Outro trecho lido da coluna afirma que "quanto mais o governo tenta esconder, mais claro fica o motivo da quebra do sigilo".

O programa termina com a declaração de um homem sem identificação: "É um absurdo que isso esteja acontecendo num país que se diz democrático".

Nos demais trechos, Serra mostrou programas de habitação popular do governo do Estado e da Prefeitura de São Paulo.
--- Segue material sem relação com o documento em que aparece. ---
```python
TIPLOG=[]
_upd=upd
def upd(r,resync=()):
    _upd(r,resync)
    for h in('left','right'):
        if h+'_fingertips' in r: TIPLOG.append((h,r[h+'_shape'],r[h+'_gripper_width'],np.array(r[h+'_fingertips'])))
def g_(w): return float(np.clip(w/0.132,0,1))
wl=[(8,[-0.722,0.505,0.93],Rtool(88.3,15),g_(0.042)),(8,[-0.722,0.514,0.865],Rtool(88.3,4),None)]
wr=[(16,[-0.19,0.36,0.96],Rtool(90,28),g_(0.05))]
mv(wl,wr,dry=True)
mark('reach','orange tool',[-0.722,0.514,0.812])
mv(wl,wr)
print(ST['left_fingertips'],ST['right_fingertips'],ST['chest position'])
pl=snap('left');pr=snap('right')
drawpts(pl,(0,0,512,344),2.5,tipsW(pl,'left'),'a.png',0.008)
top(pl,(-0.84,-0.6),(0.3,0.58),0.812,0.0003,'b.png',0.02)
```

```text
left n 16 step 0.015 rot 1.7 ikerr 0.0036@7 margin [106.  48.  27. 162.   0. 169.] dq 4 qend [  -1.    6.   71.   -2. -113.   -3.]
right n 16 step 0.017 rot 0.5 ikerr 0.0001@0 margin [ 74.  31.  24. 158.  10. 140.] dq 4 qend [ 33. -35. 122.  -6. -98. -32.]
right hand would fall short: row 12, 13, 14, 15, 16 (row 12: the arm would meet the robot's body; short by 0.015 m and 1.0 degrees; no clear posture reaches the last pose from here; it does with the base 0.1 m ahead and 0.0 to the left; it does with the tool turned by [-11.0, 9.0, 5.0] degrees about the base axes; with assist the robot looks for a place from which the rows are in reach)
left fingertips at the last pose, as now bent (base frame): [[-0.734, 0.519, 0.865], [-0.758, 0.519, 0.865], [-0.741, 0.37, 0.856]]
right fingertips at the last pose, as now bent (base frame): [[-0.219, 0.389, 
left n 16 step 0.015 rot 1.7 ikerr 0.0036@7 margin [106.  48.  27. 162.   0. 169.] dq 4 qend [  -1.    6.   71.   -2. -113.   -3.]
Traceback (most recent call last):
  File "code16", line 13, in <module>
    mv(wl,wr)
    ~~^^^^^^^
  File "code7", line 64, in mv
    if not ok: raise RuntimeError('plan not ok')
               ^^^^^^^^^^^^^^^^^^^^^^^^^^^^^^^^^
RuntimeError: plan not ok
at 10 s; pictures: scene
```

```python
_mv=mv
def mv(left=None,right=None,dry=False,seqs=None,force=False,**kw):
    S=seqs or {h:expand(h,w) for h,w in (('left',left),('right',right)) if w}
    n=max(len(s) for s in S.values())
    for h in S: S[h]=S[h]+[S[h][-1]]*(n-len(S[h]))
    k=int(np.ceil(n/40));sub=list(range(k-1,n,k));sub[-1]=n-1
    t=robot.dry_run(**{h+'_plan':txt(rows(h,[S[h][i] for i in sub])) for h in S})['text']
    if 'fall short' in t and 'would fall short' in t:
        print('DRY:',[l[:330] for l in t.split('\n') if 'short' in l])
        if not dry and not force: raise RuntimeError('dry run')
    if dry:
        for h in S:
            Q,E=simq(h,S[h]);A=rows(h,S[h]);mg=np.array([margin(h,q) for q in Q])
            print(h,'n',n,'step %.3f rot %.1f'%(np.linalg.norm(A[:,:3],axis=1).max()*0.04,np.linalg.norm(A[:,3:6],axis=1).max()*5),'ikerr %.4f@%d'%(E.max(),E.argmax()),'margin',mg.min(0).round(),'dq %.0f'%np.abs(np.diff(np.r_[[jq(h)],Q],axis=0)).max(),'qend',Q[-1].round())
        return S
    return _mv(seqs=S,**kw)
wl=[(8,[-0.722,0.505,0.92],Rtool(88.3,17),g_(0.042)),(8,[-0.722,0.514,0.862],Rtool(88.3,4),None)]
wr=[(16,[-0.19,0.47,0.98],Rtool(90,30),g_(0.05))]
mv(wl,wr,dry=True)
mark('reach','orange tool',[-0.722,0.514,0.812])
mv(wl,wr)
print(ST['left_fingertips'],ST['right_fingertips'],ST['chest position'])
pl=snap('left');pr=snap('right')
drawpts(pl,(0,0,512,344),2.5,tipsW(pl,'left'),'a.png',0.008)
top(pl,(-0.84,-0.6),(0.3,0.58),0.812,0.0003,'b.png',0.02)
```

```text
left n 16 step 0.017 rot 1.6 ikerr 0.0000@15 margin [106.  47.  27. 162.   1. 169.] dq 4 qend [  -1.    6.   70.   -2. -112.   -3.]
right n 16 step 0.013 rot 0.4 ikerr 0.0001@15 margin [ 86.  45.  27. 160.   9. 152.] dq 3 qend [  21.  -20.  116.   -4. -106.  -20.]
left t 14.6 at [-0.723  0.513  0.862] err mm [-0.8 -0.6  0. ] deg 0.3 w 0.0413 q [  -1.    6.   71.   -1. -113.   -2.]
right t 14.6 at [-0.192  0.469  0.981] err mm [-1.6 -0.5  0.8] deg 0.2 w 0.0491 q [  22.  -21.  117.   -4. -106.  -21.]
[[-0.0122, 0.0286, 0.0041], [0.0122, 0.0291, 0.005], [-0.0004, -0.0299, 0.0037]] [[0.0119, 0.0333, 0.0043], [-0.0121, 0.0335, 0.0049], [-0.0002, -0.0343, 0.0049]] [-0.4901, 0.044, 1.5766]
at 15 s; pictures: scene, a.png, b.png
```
A propaganda tucana afirmou que 90% das casas populares construídas pela administração do PSDB foram para famílias que ganham até três salários mínimos, faixa da população onde o Minha Casa, Minha Vida, bandeira de Dilma, tem seu pior desempenho.

O programa da candidata do PT, Dilma Rousseff, dedicou atenção especial às mulheres, "predestinadas a vencer", segundo o jingle de abertura.

A propaganda ressaltou os postos de destaque ocupados ao longo da trajetória política da petista, como a primeira mulher a chefiar o Ministério da Casa Civil e a participar do conselho de administração da Petrobras, entre outros.

O programa também comemorou os números da economia no primeiro trimestre --9% de crescimento em relação a igual período do ano passado-- ,o segundo maior do mundo entre as principais economias, segundo a locução, que afirmou ainda que o Brasil foi o último país a entrar na crise e o primeiro a sair dela.

Disse ainda que o país saldou a dívida com o FMI (Fundo Monetário Internacional) e que agora é o fundo quem pede dinheiro ao Brasil.

O programa de Dilma também elencou conquistas atribuídas ao governo Lula, como os reajustes do salário mínimo acima da inflação, o Bolsa Família, a geração de 14 milhões de empregos e o PAC.